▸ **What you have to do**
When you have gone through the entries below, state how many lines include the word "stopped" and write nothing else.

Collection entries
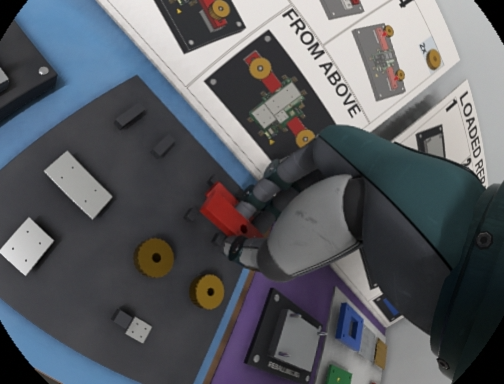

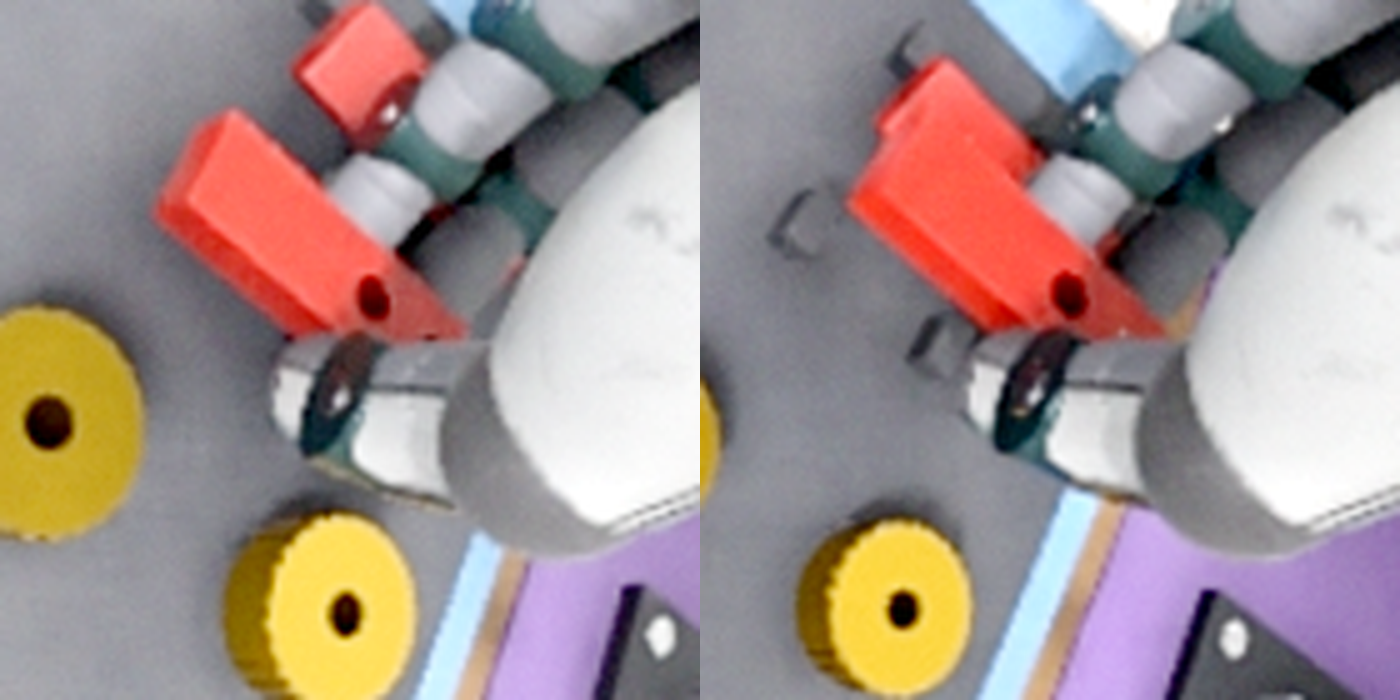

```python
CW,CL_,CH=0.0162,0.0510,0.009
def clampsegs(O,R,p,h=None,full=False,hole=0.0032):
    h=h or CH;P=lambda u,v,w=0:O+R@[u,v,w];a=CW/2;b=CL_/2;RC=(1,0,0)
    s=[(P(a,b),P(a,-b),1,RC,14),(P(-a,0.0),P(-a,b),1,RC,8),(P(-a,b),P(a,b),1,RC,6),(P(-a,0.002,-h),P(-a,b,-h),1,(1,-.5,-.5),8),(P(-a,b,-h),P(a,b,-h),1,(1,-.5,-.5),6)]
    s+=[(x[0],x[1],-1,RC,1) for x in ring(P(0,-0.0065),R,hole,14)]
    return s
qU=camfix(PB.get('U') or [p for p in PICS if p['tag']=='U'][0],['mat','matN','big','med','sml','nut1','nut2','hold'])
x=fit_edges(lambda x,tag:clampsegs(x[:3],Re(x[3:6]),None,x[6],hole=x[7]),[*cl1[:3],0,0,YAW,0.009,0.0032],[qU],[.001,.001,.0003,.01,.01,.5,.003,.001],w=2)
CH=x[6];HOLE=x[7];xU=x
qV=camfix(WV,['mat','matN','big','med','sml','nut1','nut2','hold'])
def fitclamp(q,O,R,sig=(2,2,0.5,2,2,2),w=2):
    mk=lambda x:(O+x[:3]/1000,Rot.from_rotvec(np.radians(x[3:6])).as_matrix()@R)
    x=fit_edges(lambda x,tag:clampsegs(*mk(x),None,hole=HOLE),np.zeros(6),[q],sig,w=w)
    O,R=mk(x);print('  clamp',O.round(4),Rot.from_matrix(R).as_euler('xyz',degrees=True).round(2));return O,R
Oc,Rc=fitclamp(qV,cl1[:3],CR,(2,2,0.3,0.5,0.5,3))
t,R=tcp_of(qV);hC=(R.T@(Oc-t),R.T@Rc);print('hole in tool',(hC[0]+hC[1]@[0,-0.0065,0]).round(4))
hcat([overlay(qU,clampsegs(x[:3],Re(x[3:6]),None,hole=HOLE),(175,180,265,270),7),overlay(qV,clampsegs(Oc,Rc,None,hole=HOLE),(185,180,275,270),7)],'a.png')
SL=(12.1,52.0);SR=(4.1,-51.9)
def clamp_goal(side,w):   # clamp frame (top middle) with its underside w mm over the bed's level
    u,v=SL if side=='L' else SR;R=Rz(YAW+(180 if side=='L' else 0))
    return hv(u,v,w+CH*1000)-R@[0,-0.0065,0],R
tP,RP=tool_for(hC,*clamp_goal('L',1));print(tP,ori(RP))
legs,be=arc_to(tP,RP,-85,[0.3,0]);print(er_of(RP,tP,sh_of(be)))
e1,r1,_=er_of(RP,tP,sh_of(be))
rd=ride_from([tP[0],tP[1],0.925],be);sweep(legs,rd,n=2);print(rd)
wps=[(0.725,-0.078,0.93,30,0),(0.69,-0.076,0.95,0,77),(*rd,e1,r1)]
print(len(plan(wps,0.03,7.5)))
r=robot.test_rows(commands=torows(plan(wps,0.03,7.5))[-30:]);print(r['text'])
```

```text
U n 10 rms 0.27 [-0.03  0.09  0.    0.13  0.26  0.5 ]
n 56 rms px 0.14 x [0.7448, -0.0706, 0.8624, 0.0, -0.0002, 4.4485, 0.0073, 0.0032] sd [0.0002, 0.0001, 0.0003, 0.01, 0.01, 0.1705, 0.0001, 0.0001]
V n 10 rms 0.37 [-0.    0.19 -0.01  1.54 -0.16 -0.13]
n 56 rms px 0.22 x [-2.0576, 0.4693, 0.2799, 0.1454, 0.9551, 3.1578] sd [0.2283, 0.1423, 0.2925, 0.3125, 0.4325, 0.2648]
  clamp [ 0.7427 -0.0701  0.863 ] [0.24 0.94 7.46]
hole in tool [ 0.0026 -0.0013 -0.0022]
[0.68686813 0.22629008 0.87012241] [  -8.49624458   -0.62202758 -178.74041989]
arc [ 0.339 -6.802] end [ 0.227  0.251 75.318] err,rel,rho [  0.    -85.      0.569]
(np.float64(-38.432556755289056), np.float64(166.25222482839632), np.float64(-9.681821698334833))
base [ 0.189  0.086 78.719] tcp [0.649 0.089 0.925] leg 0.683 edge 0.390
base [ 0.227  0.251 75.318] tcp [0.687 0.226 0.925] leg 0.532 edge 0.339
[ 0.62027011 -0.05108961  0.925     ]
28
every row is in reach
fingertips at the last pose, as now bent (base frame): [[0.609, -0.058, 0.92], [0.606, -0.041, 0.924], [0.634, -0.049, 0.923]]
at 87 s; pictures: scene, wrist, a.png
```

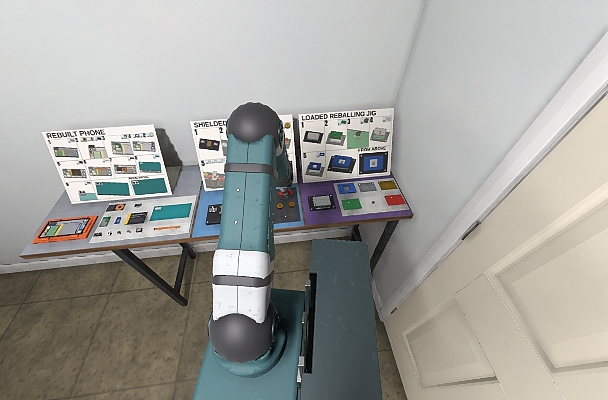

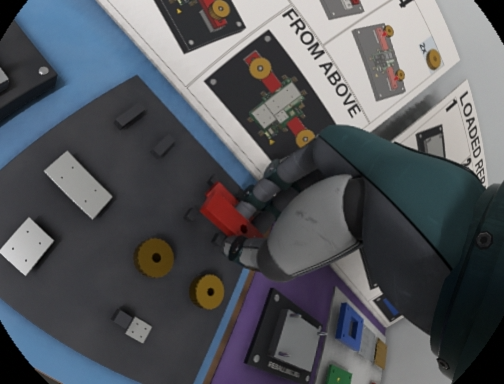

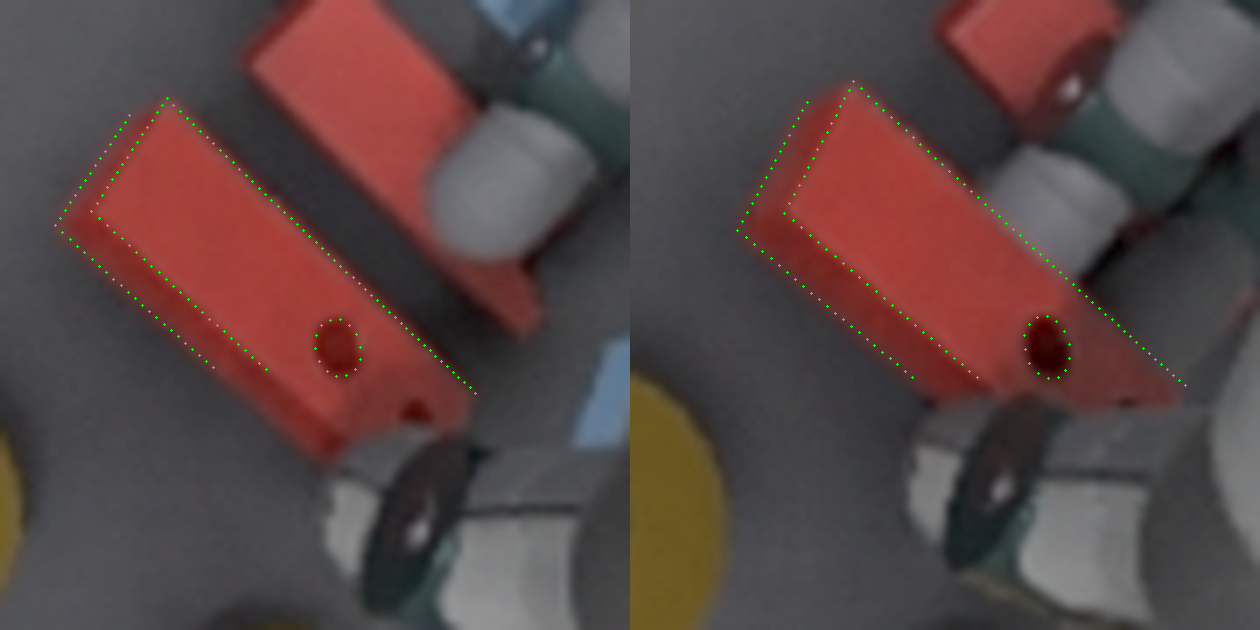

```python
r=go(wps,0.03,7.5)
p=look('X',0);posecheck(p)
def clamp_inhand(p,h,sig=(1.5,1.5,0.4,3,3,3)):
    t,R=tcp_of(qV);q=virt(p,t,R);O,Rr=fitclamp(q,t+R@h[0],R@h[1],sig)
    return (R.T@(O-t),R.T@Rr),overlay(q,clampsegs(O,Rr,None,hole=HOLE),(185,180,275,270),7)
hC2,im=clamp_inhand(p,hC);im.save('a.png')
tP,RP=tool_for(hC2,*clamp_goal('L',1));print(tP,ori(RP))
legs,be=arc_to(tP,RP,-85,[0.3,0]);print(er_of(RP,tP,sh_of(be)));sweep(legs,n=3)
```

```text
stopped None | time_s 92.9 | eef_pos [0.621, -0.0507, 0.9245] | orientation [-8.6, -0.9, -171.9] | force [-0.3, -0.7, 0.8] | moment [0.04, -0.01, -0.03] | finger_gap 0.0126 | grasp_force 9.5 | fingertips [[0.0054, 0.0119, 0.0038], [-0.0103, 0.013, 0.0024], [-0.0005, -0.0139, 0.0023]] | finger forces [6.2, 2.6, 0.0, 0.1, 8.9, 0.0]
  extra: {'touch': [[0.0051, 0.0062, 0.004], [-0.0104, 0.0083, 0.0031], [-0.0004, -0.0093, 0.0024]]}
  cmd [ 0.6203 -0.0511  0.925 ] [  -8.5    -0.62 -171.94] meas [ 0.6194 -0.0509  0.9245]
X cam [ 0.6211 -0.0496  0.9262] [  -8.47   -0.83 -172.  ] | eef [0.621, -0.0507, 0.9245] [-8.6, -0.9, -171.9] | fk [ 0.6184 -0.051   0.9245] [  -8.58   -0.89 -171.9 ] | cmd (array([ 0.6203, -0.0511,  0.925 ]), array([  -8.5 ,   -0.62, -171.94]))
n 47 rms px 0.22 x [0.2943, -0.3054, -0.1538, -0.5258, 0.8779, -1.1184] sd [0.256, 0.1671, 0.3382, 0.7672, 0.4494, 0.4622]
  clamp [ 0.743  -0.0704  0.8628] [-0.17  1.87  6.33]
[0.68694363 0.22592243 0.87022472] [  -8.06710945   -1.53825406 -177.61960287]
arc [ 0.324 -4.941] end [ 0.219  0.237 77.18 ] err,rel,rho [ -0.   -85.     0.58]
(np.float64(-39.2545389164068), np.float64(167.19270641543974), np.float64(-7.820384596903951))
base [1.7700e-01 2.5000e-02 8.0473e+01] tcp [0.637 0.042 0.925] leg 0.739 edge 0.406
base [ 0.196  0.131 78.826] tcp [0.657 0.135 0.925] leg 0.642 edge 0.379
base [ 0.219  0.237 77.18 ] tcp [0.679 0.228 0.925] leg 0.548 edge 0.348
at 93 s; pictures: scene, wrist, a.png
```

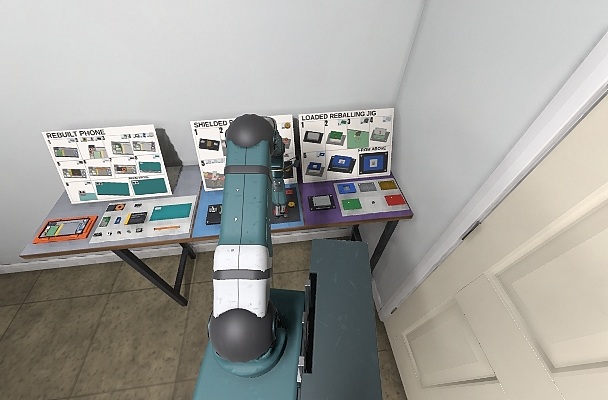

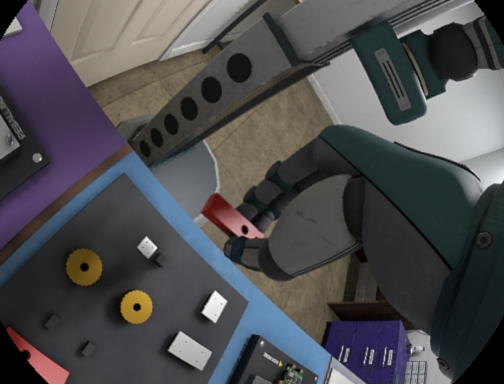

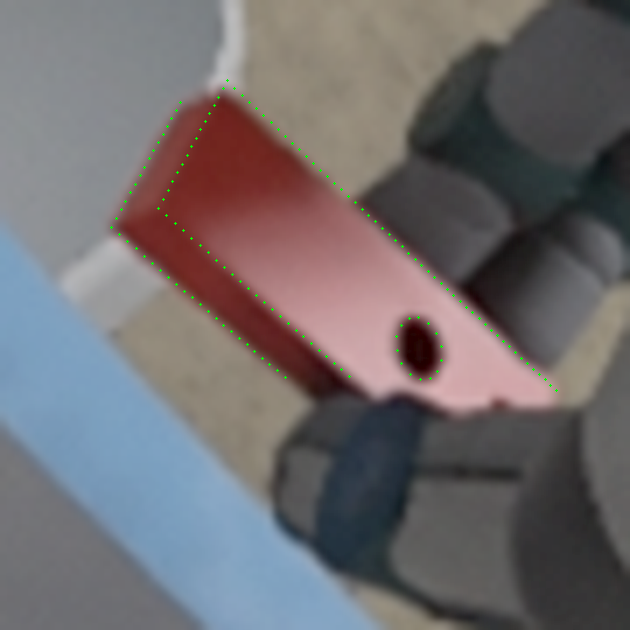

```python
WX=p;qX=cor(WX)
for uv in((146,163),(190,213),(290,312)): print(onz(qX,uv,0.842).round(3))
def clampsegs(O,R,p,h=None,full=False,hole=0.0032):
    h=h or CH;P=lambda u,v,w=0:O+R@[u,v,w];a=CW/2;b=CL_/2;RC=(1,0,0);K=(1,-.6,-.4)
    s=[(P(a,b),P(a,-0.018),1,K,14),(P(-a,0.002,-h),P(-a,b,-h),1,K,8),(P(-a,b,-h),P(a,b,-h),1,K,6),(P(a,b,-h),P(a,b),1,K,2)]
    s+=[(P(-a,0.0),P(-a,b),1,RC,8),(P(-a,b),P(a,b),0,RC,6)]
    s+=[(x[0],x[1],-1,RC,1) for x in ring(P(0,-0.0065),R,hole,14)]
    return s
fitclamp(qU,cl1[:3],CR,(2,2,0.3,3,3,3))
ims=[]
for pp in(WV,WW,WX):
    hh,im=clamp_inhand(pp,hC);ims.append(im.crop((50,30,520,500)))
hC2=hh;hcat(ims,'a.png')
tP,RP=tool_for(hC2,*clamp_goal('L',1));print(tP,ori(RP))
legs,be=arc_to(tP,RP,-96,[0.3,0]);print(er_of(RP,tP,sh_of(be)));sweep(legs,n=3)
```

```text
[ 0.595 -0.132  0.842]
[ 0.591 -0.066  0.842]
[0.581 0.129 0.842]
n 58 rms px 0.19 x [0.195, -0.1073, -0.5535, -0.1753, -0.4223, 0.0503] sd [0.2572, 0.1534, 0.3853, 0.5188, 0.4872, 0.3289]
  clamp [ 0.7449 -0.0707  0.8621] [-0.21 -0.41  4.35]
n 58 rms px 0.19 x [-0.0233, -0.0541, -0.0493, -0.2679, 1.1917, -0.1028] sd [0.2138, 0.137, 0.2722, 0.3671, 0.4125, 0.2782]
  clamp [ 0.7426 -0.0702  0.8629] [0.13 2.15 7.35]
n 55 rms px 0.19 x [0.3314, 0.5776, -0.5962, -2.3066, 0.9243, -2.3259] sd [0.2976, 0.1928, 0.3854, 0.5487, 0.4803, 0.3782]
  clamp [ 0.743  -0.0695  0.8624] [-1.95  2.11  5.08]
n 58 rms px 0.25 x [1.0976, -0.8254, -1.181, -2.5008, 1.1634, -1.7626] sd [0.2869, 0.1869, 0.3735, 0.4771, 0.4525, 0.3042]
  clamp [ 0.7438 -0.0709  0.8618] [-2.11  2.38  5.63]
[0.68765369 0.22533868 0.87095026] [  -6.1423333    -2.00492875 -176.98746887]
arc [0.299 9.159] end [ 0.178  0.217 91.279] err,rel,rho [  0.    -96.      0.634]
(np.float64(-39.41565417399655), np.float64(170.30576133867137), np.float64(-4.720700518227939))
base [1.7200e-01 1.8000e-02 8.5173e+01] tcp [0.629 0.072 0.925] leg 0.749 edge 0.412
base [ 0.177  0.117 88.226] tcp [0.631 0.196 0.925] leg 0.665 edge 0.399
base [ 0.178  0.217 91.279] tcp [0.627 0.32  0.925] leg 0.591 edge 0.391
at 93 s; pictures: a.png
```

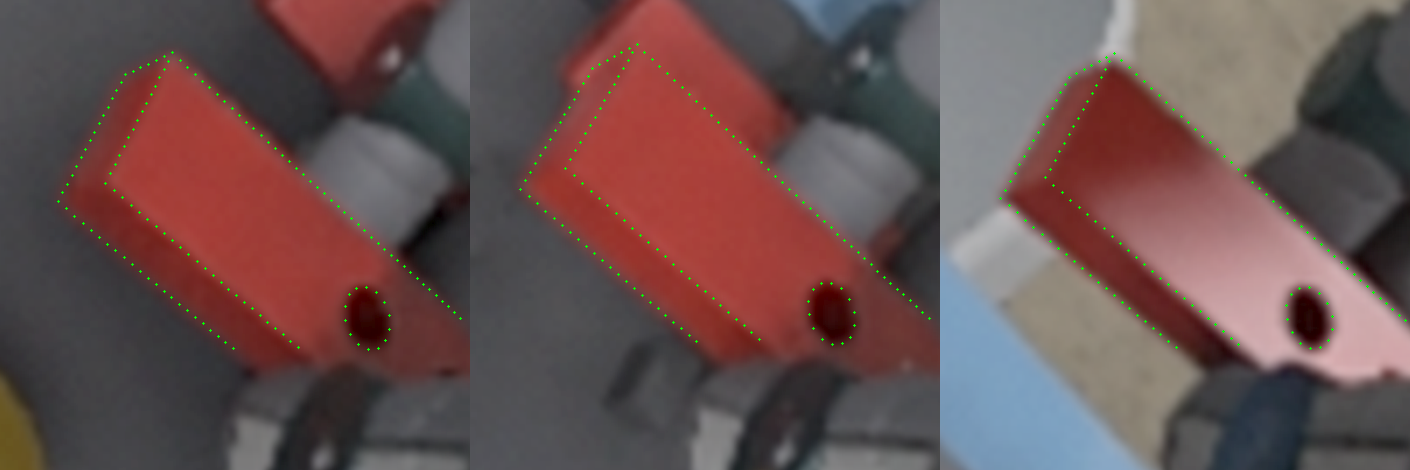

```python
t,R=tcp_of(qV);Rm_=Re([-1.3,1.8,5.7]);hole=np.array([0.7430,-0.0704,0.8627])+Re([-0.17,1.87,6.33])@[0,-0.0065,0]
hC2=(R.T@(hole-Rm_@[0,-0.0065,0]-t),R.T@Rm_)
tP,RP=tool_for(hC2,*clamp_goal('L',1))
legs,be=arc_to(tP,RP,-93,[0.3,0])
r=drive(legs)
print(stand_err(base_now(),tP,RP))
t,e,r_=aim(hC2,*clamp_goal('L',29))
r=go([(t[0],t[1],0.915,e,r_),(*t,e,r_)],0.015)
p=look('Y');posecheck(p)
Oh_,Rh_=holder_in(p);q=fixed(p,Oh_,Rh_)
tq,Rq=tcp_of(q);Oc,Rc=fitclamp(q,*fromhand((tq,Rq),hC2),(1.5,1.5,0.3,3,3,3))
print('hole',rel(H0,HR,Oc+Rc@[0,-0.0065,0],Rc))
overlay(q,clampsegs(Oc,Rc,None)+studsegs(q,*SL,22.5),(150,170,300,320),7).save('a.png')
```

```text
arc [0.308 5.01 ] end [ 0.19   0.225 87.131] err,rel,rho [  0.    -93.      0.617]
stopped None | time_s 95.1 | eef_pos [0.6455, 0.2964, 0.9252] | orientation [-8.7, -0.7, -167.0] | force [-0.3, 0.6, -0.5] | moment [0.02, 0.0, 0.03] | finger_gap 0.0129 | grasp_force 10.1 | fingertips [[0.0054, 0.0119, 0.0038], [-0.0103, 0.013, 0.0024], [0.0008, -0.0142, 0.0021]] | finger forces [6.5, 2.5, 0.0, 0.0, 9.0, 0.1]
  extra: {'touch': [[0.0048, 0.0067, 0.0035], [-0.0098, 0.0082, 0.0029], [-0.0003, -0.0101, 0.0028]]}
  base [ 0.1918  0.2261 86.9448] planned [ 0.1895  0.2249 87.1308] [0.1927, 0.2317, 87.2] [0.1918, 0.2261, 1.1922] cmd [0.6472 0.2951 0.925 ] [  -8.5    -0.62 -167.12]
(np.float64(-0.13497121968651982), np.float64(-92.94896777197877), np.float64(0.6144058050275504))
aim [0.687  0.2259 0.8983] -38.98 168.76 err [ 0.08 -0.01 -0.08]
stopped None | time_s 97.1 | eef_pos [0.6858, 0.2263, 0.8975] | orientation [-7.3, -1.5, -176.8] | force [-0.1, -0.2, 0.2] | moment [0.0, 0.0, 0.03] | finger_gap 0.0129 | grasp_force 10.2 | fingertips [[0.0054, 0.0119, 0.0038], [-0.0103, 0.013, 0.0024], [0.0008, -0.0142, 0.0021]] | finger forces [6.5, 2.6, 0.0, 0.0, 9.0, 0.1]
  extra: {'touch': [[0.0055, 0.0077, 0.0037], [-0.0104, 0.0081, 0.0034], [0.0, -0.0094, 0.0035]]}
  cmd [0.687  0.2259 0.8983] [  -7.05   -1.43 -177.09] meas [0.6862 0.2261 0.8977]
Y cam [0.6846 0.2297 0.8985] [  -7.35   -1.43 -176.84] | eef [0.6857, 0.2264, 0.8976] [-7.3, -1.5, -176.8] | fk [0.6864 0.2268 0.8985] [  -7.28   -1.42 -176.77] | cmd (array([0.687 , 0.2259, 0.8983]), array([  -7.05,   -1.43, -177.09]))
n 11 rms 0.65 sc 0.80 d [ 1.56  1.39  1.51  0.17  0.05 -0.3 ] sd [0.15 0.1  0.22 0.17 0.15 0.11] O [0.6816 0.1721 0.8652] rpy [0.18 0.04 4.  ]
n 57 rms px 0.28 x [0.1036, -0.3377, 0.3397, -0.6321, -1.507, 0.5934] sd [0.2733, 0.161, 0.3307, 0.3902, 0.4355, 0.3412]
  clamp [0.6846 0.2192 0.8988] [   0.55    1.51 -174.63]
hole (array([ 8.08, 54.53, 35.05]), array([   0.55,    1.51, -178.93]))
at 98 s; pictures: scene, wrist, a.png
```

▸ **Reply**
3